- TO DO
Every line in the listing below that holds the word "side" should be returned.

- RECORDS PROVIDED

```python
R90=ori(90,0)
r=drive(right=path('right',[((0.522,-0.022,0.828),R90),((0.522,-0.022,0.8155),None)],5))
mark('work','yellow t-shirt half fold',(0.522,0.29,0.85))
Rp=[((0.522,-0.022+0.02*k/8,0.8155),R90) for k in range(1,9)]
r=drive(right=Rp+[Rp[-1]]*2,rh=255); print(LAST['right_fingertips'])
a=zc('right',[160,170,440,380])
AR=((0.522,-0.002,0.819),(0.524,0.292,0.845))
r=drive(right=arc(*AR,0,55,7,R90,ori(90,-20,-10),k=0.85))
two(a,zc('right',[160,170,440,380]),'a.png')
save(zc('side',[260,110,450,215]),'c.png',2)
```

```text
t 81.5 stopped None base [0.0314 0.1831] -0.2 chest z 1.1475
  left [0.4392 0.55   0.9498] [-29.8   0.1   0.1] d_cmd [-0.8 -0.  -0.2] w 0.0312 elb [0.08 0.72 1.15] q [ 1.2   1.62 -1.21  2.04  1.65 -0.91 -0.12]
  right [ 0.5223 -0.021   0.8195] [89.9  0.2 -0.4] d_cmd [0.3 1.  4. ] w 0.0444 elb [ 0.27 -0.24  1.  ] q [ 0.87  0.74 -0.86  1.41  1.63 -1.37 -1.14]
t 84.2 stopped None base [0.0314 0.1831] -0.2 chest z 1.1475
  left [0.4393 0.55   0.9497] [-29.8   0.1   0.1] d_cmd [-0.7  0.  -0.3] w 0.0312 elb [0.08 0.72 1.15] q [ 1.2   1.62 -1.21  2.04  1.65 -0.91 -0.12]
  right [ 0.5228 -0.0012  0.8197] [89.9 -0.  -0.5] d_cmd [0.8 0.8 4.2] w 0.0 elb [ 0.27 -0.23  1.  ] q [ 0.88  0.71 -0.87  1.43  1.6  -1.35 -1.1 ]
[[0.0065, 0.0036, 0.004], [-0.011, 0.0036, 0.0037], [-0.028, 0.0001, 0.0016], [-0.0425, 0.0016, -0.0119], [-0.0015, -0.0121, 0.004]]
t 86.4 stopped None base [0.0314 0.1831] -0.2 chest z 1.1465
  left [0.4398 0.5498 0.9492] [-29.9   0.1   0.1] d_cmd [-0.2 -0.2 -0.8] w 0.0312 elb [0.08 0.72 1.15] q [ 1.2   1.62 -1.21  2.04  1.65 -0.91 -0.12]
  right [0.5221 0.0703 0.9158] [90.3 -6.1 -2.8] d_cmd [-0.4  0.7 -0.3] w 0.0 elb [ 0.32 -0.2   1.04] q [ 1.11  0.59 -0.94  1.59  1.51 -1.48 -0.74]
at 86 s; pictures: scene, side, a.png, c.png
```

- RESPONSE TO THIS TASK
save(zc('side',[260,110,450,215]),'c.png',2)
at 86 s; pictures: scene, side, a.png, c.png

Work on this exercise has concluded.